Reporting and API Testing
Two capabilities separate an automation engineer from a test executor: the ability to make test failures self-explanatory (so developers fix bugs instead of asking "what does this failure mean?"), and the ability to test APIs as thoroughly as UIs — because most modern applications are API-first.
Reporting That Saves Developer Time
Anti-Pattern: A single test dashboard that shows pass/fail counts. Developers see "47 tests failed" but cannot tell which failures matter, what caused them, or where to start investigating.
Pattern: Self-diagnosing failures with audience-specific reporting.
Self-Diagnosing Failures
Every test failure should include enough context to start debugging without re-running the test:
- Screenshots at the moment of failure (not just at the end)
- Video of the full test execution (enabled on retry or failure)
- Trace files that capture every action, network request, and DOM snapshot
- Network logs showing API calls and responses during the test
- Console output from the browser
Audience-Specific Reports
| Audience | What They Need | Format |
|---|---|---|
| Developers | "What did I break and where?" | PR comment with failed test + stack trace + screenshot |
| QA Engineers | "What is the overall health trend?" | Dashboard with flaky rates, failure categories, duration trends |
| Product Managers | "Is this release ready?" | Go/no-go summary with risk areas highlighted |
| Leadership | "Is quality improving?" | Trend charts: escaped defects, incident rate, deployment frequency |
API Testing Beyond Status 200
Anti-Pattern: API tests that only check
expect(response.status).toBe(200). The endpoint returns 200 with completely wrong data — and the test passes.

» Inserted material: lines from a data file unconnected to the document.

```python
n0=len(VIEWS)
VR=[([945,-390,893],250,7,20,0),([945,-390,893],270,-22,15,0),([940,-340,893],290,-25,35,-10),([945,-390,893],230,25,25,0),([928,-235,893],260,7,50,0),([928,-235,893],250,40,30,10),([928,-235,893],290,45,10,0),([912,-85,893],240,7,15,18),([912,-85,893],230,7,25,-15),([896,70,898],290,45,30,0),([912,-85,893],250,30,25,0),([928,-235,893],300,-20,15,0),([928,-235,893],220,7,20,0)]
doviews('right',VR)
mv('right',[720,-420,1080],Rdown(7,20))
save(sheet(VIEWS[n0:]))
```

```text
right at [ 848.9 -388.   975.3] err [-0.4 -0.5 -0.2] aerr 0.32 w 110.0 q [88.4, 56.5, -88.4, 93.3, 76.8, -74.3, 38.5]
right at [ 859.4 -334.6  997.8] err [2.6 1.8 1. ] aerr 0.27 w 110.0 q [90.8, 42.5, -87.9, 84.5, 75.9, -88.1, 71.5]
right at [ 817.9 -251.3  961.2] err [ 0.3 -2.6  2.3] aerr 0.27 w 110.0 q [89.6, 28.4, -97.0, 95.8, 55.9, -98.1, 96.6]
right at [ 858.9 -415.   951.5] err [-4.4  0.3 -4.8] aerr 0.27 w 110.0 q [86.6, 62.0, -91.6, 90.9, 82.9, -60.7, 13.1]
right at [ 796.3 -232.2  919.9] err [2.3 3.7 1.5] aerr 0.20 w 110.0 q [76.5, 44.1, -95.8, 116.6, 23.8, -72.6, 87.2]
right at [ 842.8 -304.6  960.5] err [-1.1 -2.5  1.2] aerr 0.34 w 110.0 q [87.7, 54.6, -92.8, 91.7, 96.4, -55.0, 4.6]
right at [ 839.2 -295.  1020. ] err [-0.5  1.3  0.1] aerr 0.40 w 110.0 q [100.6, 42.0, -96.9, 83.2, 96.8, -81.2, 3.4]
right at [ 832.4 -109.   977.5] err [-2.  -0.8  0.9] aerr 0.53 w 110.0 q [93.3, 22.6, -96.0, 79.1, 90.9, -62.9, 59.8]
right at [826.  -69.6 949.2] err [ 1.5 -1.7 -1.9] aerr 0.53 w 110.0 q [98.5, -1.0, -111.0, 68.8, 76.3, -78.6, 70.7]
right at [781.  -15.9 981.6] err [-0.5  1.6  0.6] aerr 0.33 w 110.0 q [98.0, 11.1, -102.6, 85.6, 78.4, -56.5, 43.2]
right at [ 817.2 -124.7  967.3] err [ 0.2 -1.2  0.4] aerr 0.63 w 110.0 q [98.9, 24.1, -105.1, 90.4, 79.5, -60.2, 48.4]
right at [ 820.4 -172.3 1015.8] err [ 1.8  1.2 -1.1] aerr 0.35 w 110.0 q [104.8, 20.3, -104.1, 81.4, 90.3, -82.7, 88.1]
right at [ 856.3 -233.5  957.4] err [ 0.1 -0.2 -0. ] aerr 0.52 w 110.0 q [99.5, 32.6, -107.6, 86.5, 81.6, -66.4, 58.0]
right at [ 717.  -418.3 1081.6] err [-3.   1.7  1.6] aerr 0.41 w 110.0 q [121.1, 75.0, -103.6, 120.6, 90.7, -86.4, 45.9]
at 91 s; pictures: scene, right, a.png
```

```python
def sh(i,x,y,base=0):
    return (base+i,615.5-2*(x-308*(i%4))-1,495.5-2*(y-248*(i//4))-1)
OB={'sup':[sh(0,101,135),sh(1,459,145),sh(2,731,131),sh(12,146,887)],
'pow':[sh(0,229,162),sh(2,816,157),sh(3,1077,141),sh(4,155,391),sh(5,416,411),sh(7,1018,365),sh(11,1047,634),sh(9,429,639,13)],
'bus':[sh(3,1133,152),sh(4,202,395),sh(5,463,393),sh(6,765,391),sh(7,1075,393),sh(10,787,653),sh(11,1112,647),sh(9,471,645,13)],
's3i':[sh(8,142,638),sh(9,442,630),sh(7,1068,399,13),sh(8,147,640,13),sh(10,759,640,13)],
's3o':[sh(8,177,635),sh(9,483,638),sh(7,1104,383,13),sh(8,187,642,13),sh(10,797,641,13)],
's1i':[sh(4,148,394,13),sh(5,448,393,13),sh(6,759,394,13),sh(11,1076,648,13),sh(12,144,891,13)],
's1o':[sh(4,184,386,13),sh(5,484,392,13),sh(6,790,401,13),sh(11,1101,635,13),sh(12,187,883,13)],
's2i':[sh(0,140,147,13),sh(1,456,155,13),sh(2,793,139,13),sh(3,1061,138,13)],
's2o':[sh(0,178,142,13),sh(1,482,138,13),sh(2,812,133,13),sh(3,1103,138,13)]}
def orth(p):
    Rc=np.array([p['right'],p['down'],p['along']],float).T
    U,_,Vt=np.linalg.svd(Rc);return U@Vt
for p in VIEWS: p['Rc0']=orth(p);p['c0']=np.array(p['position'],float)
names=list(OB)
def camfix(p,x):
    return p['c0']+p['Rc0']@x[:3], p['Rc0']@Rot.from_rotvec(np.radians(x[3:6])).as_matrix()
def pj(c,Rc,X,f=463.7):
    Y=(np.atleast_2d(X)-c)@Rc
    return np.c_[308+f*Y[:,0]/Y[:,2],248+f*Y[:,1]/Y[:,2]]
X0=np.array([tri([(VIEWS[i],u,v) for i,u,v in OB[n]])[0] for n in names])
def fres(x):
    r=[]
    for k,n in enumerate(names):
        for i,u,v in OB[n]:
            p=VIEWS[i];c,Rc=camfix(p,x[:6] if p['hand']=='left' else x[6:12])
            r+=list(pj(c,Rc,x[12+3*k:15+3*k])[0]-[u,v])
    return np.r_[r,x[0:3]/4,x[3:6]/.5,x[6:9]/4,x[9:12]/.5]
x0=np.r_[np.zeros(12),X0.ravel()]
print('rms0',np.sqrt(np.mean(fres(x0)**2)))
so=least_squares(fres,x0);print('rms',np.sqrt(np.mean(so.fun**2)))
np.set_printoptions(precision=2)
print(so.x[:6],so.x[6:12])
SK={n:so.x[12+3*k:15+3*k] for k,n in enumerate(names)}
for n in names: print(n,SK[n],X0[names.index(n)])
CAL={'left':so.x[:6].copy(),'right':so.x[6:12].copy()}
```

Pattern: Multi-layer API validation — status codes, response structure, data correctness, error handling, security boundaries.
What to Test in an API
Contract validation — Does the response match the agreed schema? Are required fields present? Are field types correct? Contract testing (with tools like Pact) catches breaking changes between services before they reach production.
Negative testing — What happens with invalid input, missing required fields, wrong data types, excessively large payloads? Does the API return appropriate error codes and helpful (but not leaky) error messages?
Auth and authorization boundaries — Can a regular user access admin endpoints? Can User A access User B's data? Do expired tokens return 401, not 500?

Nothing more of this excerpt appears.